Steps to Establish Trading Terms
- Verify Capabilities: Ensure that suppliers can deliver what you need and what they claim to offer by checking references.
- Negotiate Prices: Despite limited buying power, room for negotiation always exists. Research multiple suppliers to understand price ranges and aim to negotiate 10% below your target price. Be prepared for suppliers to initially claim non-negotiable prices.
- Explore Contract Terms: Examine delivery terms, payment conditions, risk and ownership, warranties and guarantees, termination clauses, arbitration rules, and governing law for dealings with overseas suppliers.
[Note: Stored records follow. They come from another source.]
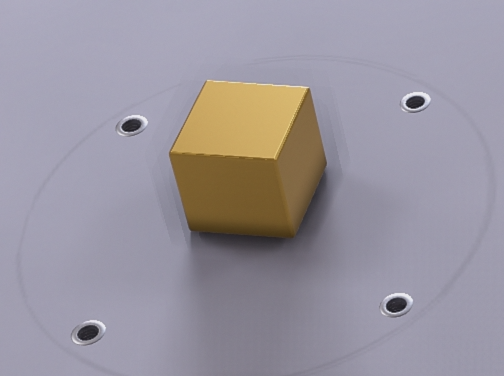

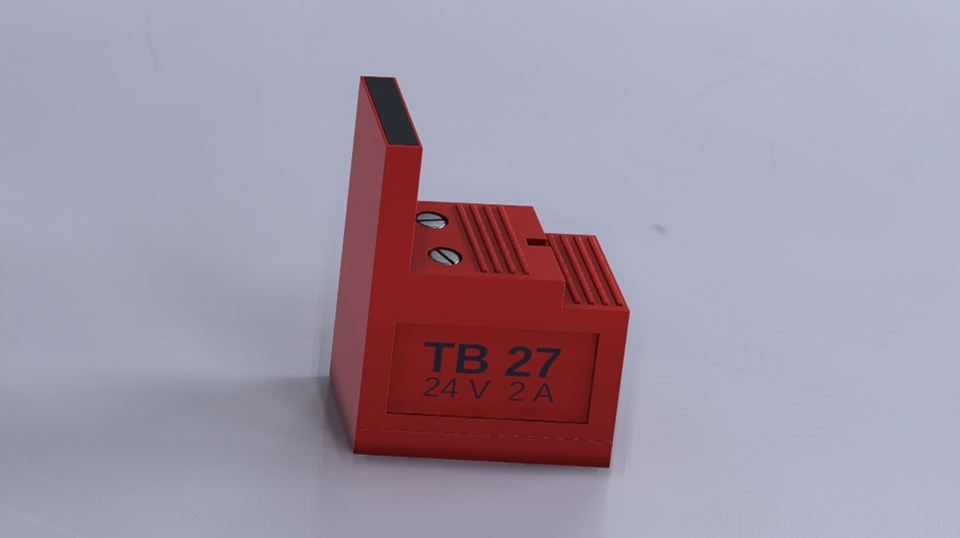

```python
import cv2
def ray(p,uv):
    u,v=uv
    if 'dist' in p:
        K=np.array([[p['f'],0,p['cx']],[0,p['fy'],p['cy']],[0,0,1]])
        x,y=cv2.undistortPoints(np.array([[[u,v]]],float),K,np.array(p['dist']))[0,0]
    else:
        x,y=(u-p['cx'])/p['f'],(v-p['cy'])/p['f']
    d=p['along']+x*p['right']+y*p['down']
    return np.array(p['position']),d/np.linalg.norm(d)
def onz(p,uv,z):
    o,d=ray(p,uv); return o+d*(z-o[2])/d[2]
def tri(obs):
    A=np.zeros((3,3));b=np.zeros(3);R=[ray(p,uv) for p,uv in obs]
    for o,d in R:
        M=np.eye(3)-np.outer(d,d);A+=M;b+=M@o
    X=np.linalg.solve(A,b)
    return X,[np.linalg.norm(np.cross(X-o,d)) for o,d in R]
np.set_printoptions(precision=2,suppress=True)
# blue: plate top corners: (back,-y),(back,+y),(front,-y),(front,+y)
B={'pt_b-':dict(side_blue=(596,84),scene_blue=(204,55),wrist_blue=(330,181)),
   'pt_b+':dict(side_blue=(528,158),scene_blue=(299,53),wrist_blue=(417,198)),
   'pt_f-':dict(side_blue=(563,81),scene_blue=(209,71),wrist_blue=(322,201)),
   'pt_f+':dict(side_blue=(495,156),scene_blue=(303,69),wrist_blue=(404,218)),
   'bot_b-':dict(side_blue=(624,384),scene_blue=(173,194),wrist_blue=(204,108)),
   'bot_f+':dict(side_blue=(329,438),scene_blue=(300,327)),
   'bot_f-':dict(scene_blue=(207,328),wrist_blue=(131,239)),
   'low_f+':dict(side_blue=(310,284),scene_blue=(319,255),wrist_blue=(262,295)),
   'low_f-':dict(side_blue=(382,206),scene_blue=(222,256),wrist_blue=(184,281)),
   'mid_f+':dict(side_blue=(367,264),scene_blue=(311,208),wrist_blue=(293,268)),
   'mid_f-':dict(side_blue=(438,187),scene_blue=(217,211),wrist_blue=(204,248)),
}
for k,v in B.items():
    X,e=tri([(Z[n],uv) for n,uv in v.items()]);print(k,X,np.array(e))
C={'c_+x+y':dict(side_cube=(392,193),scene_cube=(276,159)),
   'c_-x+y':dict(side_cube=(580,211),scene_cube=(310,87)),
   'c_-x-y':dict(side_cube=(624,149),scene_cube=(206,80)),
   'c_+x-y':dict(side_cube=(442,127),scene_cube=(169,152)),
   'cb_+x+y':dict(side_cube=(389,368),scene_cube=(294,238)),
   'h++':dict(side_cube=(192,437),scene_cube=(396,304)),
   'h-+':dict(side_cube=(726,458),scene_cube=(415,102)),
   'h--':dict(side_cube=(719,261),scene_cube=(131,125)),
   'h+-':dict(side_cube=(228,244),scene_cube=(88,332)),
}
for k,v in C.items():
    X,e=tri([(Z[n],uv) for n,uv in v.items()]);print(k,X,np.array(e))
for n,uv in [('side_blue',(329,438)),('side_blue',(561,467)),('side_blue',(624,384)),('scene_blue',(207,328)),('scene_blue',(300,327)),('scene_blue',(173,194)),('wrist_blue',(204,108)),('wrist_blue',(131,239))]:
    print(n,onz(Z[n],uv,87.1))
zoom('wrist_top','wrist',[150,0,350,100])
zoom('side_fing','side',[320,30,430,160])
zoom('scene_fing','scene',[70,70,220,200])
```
Building Supplier Relationships
Maintaining good relationships with suppliers is crucial for handling potential issues. Keep suppliers informed of your plans and intentions. This approach doesn’t commit you to buying extra products but encourages suppliers to support your goals, fostering a collaborative value chain.
Cost Management
Many businesses overpay for goods or services, leading to lower gross margins and poorer performance compared to competitors. Rather than seeking new suppliers immediately, discuss terms with your current supplier to potentially improve your deal.
Benefits of Online Buying
Buying online offers significant advantages for small firms. It can reduce costs, save management time, and improve cash flow by enabling just-in-time supply. The range of products and services available online is vast, covering everything from office supplies to heavy machinery.
Methods for Online Buying
- Joining an E-Buying Group: Online buying groups, also known as trading hubs, e-marketplaces, online communities, aggregators, and cost reducers, gather multiple suppliers in one place. This allows for easy comparison shopping without leaving your office. For example, you can quickly compare prices for office supplies or larger items like office furniture and photocopiers.
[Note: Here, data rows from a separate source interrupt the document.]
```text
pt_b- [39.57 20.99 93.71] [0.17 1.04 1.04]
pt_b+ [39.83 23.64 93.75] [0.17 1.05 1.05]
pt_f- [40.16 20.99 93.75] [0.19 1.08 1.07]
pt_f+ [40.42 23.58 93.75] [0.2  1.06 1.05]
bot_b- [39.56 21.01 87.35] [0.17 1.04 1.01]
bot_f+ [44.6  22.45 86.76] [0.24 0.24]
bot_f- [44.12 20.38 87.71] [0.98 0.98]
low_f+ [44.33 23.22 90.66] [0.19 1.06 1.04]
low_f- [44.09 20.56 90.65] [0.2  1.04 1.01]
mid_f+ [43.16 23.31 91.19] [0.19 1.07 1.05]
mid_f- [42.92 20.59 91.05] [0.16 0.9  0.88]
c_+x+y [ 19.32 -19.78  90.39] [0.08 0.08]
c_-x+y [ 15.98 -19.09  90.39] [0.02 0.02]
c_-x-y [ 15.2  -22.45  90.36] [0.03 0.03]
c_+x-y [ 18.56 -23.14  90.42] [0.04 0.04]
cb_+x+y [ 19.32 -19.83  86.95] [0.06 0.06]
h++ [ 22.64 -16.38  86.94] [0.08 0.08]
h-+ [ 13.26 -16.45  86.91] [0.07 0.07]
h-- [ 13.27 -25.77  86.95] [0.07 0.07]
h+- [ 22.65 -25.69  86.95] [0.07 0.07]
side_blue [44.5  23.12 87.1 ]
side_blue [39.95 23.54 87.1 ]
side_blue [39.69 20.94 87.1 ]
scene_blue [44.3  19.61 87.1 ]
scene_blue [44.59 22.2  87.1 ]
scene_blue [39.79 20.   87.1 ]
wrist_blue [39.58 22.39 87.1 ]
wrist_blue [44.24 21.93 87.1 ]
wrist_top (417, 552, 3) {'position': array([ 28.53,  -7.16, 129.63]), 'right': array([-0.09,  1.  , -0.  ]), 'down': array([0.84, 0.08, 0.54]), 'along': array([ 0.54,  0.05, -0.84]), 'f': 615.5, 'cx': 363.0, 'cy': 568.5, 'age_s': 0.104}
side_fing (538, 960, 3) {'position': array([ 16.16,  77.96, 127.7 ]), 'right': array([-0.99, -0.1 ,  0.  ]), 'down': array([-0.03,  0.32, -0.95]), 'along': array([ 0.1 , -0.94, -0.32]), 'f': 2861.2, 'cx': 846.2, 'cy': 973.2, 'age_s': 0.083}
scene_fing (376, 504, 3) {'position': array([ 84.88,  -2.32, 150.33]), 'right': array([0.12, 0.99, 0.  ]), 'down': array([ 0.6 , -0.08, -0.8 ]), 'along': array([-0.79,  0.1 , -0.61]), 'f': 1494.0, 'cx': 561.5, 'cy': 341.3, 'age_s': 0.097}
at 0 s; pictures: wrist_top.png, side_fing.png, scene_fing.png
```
For a list of top players in the Group Buying space, check the Welp Magazine report. - Participating in Online Auctions: Auctions allow you to pay only what you’re willing to spend, though you may need to wait for the right deal. This method is ideal for purchasing items on your business wish list that are not immediate necessities.
- Bartering Online: Online barter exchanges enable you to trade your company’s products and services for those of other businesses. This approach is particularly useful for start-ups or companies with limited cash flow. You can swap services like ad space for accounting services or consulting for computers.
By following these guidelines, you can effectively choose suppliers that align with your business needs, negotiate favorable terms, and leverage online buying to optimize costs and efficiency.